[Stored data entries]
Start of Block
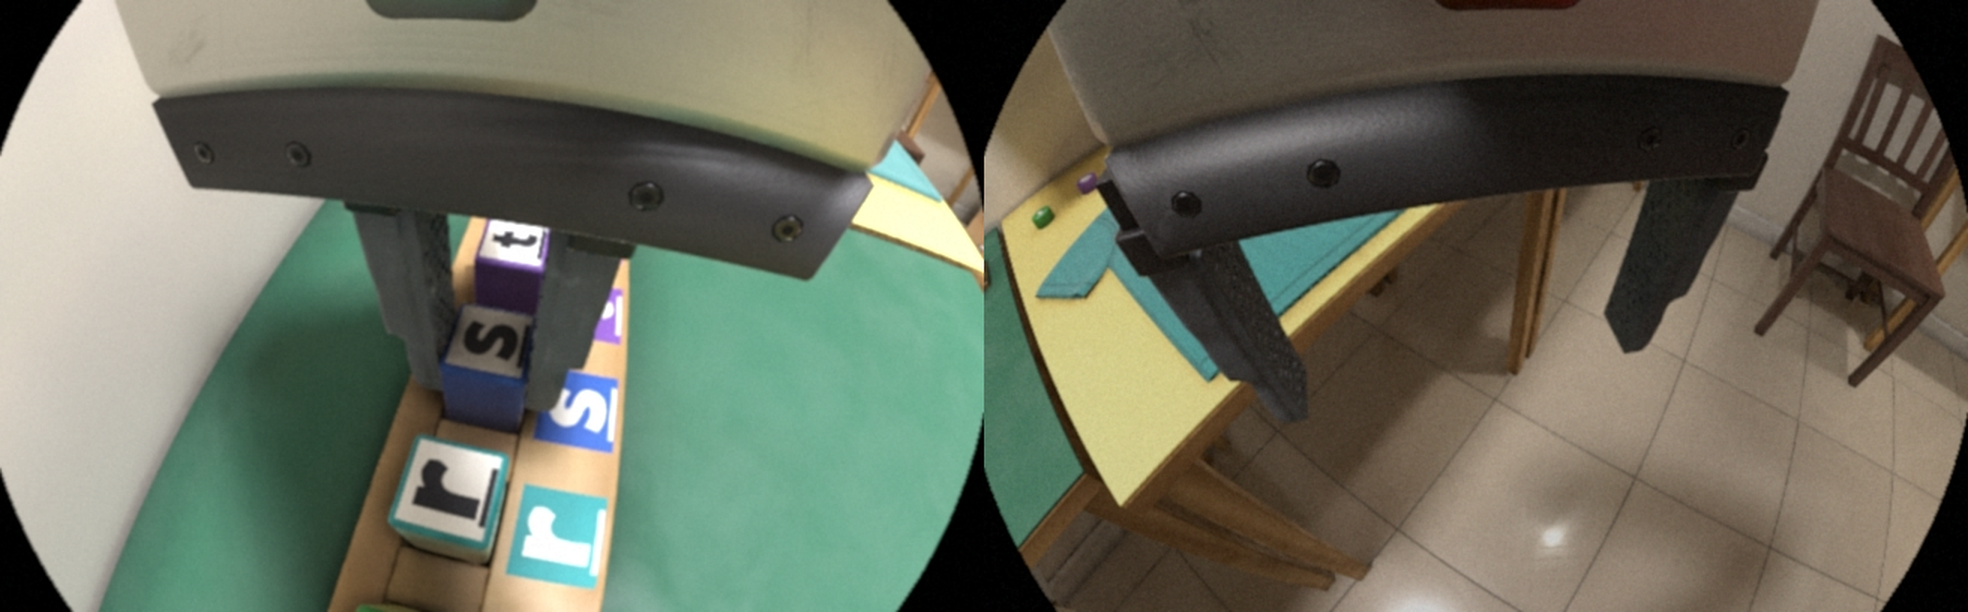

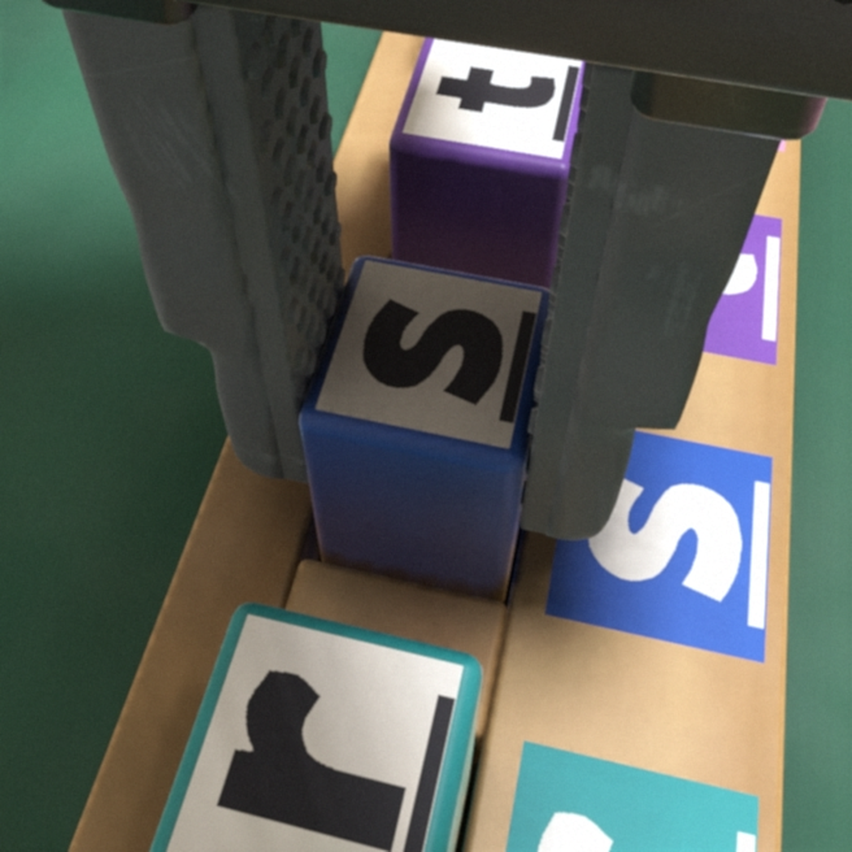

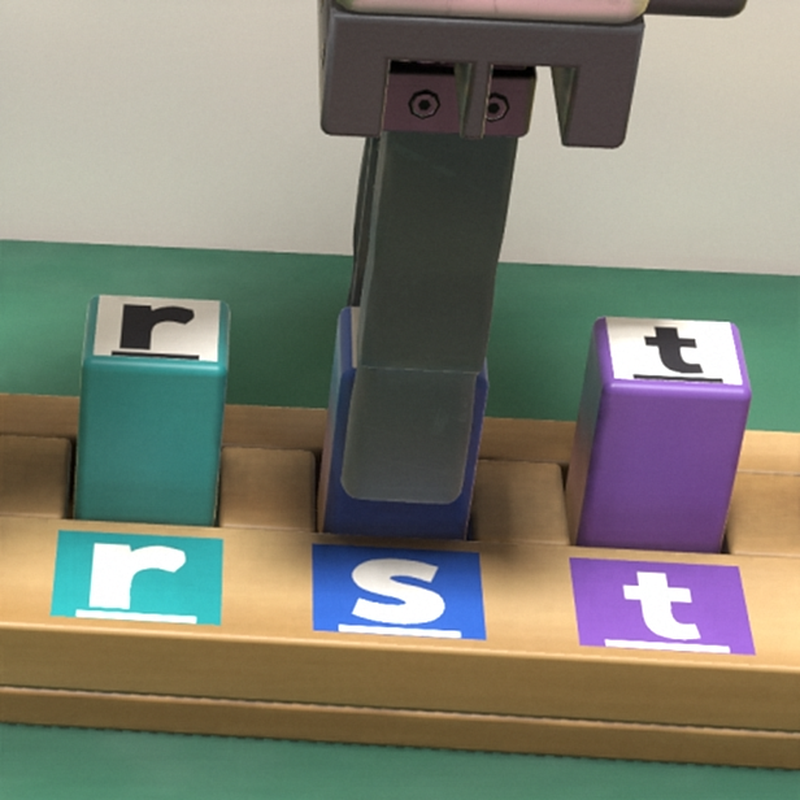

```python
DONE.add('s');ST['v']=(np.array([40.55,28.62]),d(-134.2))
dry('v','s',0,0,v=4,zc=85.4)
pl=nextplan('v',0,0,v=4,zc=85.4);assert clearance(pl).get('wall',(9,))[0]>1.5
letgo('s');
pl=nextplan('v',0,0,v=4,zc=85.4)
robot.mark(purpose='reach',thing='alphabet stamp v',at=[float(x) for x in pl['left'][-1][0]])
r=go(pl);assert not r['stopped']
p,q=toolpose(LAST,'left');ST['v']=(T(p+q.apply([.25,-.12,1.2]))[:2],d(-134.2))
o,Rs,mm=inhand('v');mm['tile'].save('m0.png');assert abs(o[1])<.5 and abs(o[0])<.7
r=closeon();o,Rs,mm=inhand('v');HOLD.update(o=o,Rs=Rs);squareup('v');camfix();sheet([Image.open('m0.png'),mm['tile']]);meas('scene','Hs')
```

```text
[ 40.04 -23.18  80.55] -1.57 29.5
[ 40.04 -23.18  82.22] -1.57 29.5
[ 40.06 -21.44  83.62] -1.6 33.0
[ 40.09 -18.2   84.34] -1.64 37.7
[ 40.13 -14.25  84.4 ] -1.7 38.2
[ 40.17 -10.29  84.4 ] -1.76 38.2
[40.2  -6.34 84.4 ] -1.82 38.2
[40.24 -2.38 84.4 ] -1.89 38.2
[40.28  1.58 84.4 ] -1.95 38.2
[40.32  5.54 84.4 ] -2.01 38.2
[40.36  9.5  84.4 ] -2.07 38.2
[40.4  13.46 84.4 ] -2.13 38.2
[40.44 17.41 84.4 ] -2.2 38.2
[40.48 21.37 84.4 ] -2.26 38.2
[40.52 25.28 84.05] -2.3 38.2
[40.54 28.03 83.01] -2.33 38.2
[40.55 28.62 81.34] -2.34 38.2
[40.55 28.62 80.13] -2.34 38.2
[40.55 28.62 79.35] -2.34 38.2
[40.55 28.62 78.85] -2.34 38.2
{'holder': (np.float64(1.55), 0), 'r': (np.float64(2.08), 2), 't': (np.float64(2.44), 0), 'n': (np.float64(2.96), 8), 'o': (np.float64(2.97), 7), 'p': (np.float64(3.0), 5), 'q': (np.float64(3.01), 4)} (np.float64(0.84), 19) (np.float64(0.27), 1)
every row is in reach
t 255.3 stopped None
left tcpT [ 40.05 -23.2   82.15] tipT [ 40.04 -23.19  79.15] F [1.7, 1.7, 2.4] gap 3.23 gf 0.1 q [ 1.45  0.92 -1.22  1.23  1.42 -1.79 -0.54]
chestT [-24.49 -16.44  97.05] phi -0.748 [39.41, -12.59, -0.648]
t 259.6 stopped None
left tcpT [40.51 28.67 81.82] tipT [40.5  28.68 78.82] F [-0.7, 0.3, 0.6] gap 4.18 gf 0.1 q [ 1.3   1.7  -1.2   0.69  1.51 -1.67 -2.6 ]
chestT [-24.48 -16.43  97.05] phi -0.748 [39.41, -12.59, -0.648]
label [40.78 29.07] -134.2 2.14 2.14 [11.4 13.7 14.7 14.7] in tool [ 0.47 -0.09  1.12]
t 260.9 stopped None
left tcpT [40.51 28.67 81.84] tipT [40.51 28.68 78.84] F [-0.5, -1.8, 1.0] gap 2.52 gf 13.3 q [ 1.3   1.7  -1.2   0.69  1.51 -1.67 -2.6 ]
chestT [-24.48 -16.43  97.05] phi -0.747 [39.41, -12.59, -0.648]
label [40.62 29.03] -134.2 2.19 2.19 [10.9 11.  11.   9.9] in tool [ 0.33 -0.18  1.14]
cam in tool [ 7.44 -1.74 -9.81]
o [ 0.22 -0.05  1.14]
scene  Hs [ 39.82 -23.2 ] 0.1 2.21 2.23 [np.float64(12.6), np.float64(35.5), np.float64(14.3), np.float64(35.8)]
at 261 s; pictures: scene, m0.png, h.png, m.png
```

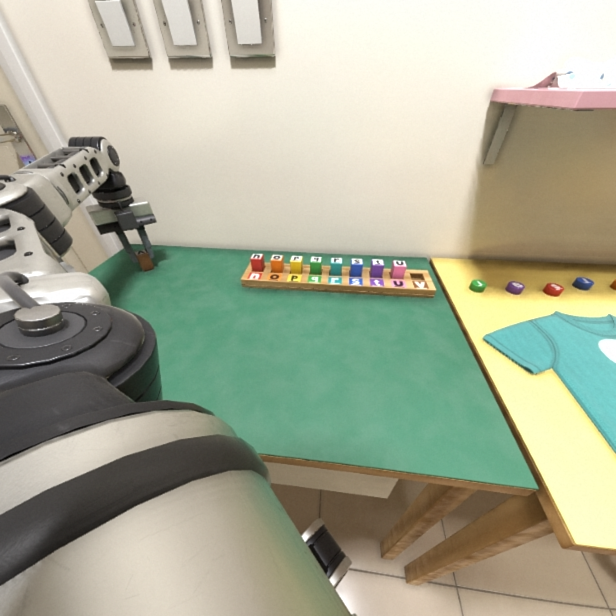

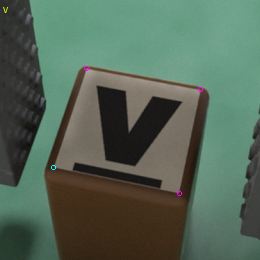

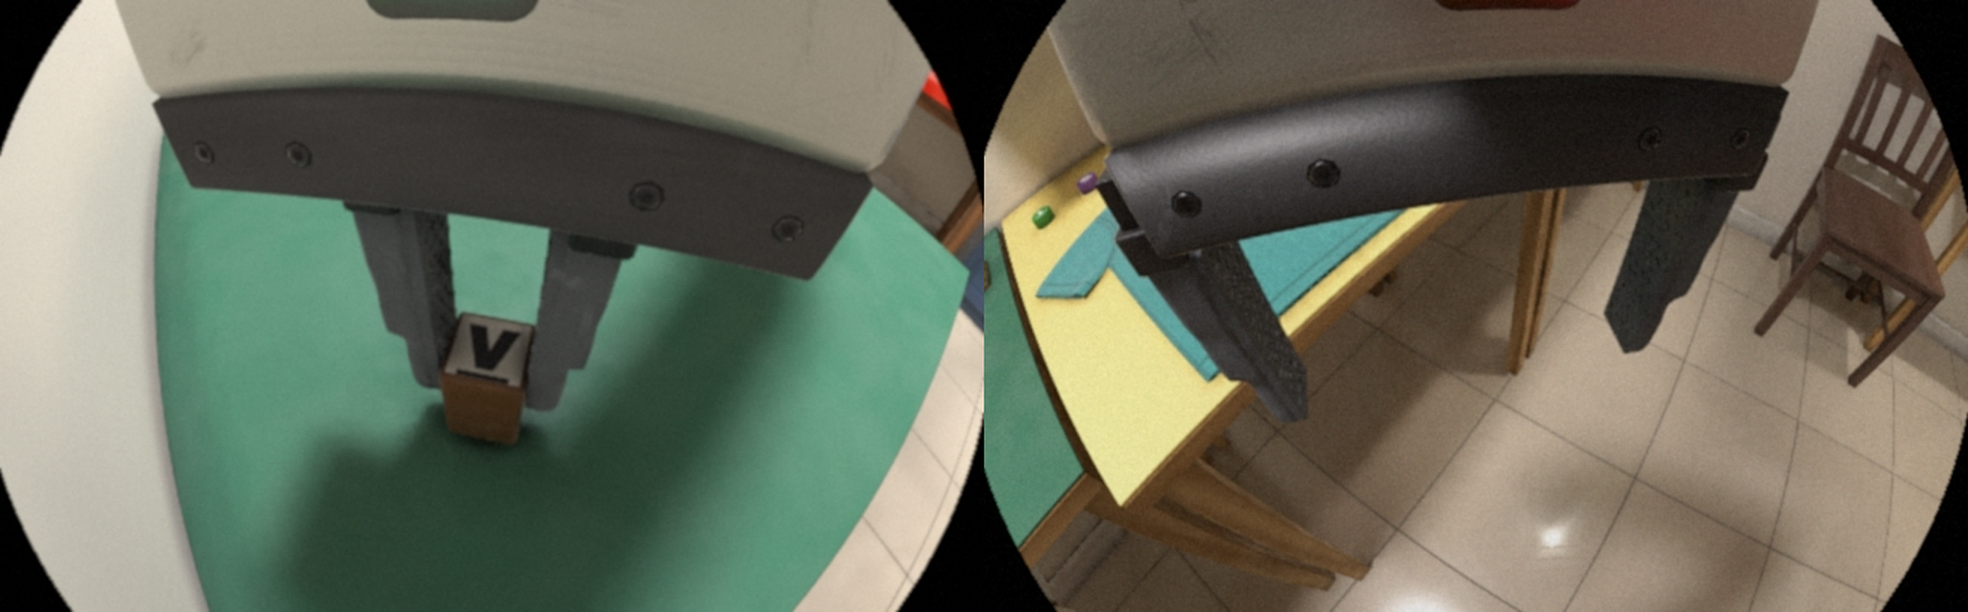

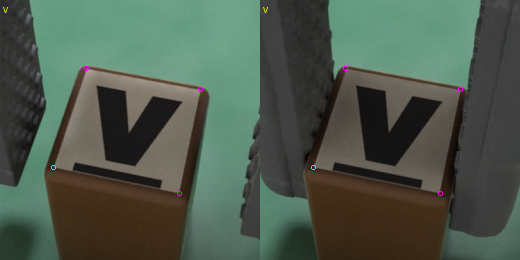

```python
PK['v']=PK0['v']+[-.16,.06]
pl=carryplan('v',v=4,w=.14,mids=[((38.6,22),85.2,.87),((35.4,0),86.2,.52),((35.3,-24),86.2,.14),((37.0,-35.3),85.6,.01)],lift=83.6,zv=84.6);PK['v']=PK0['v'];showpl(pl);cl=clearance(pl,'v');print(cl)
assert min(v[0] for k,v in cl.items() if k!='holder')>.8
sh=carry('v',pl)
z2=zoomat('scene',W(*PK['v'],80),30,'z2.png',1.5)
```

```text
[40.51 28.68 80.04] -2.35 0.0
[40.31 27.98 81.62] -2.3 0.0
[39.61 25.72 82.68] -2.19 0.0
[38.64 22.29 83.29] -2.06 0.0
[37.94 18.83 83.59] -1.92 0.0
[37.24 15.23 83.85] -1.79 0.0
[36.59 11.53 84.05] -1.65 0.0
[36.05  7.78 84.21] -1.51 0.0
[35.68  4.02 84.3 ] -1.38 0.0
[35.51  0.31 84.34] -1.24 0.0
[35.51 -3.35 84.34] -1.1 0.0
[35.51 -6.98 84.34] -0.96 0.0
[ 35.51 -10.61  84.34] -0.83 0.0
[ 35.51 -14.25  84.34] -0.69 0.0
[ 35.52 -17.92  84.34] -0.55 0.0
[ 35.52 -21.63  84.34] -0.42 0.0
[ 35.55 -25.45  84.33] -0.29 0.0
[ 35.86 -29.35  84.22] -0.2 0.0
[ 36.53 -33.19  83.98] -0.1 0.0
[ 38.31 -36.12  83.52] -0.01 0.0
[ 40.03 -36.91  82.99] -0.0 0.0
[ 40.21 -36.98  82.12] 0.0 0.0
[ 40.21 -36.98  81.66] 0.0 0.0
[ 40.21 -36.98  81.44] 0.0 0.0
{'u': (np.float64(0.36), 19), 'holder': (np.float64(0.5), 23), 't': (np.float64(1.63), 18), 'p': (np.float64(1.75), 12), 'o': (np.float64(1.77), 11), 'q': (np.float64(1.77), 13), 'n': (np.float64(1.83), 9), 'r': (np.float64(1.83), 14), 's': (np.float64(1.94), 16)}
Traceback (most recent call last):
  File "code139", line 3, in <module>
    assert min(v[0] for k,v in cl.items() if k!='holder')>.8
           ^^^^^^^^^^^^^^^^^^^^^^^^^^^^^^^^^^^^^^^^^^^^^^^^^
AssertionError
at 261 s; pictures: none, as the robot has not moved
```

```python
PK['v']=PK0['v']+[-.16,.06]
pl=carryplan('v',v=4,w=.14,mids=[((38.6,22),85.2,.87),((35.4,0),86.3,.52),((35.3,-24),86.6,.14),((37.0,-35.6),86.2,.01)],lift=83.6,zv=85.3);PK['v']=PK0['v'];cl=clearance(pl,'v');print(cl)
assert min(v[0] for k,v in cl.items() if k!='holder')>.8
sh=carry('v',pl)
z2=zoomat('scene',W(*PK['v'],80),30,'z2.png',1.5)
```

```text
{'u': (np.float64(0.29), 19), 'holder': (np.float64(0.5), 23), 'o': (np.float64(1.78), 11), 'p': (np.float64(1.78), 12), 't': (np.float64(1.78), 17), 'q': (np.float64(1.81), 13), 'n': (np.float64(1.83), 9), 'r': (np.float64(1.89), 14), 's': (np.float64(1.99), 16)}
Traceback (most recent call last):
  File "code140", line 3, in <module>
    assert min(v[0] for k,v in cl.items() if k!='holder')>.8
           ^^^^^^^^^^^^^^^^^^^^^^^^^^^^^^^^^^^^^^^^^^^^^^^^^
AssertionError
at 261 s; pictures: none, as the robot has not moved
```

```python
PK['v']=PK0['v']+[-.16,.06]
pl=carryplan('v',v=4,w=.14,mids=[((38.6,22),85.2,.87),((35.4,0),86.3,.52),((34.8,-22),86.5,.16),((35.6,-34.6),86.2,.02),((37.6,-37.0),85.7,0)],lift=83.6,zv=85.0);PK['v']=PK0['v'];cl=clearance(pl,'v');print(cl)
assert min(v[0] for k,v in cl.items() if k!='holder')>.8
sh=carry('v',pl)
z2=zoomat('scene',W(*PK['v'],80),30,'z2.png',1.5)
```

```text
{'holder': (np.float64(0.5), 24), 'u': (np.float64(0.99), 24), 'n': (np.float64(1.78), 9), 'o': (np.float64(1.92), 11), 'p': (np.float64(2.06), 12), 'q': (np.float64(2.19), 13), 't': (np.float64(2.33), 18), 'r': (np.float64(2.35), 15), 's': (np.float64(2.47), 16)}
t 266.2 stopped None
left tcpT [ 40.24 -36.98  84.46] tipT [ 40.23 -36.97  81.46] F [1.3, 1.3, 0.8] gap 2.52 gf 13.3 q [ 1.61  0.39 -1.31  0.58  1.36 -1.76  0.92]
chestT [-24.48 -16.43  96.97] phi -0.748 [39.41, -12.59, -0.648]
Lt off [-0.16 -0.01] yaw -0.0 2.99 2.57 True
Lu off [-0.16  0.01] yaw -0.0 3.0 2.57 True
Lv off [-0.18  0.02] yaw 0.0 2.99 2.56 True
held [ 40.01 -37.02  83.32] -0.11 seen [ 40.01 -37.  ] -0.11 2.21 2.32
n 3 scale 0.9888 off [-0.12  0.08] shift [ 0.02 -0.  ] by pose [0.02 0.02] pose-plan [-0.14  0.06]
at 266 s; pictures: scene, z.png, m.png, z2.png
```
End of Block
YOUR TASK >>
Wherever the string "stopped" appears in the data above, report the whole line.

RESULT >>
r=go(pl);assert not r['stopped']
t 255.3 stopped None
t 259.6 stopped None
t 260.9 stopped None
t 266.2 stopped None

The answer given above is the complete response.